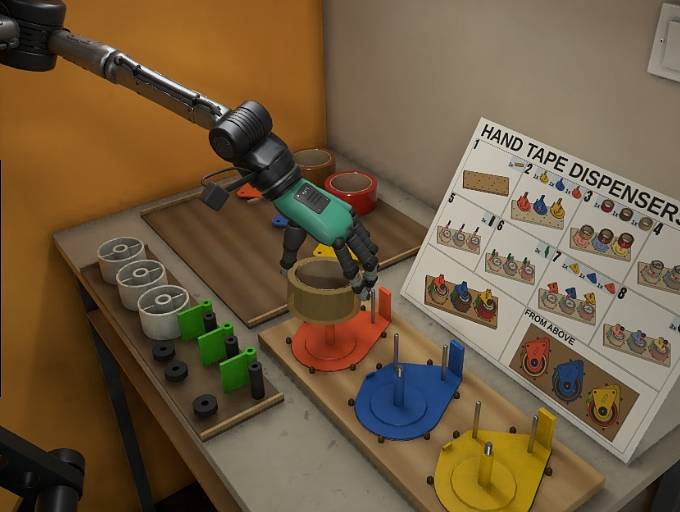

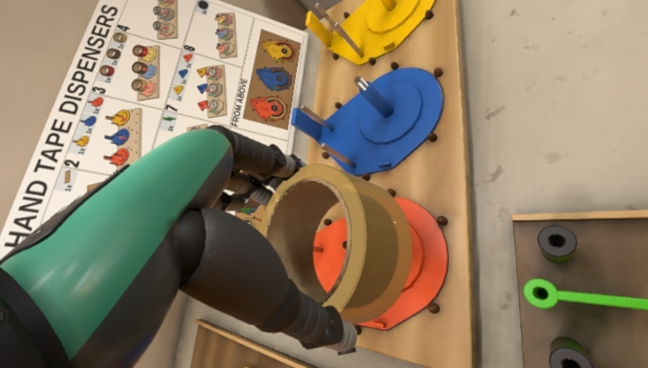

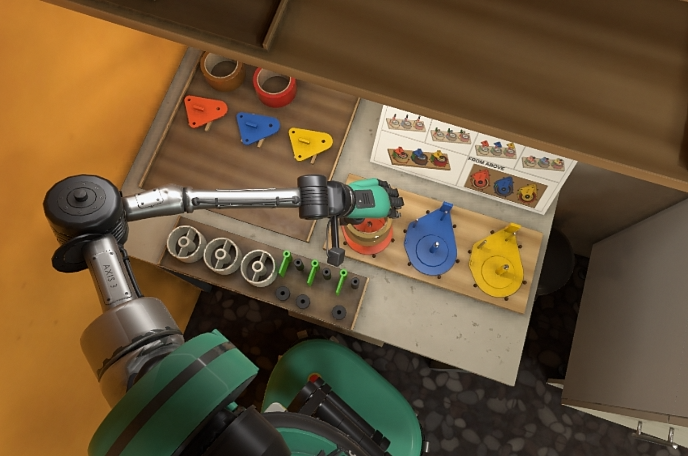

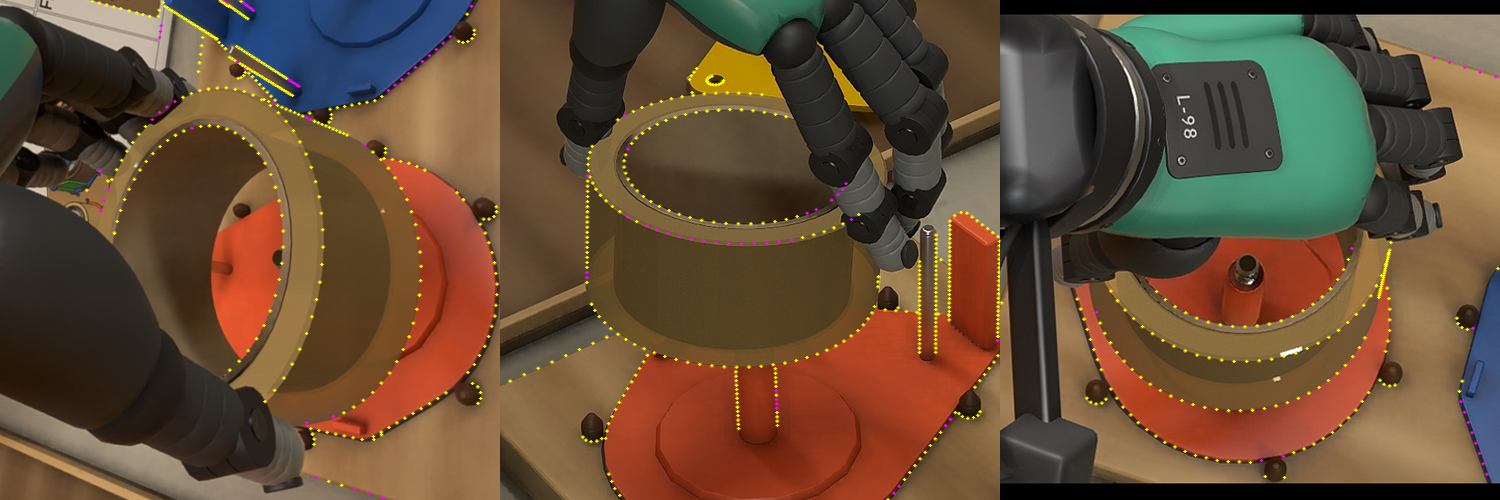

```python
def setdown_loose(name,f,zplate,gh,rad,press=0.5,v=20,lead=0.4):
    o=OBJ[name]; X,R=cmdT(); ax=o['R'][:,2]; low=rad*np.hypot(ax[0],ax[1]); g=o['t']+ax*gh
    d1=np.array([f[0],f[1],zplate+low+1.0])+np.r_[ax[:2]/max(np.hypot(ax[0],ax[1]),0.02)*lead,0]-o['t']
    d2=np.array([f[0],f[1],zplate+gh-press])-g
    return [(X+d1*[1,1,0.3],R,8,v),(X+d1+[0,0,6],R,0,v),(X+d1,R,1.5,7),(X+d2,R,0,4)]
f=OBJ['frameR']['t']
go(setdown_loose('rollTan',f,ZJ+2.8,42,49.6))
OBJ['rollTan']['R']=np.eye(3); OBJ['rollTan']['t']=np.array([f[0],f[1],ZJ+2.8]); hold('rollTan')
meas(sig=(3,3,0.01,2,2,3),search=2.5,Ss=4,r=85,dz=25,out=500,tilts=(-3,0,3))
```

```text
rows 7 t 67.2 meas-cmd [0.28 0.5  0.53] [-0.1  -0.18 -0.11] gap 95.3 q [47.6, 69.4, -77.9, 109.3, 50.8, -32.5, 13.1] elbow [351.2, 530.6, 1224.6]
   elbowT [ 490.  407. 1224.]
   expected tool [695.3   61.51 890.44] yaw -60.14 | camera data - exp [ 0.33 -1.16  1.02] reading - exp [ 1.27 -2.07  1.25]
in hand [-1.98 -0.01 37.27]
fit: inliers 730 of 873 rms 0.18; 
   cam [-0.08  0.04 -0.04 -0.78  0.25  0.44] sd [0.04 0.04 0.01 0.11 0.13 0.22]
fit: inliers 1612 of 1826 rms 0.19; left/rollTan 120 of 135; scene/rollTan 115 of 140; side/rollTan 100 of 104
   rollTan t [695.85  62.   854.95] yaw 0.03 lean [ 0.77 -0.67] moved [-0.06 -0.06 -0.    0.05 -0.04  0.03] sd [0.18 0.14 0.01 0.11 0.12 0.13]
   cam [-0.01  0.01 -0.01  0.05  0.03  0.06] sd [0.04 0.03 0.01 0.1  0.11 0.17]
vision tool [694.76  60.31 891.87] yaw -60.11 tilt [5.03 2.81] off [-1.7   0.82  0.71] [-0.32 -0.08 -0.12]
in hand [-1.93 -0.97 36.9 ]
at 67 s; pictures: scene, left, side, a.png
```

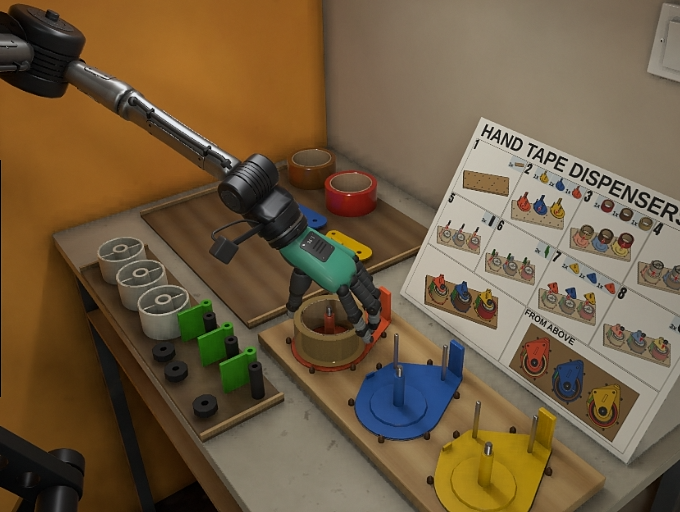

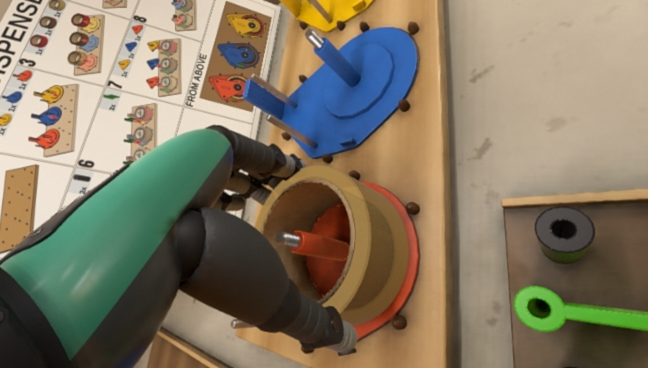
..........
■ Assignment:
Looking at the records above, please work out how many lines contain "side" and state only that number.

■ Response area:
2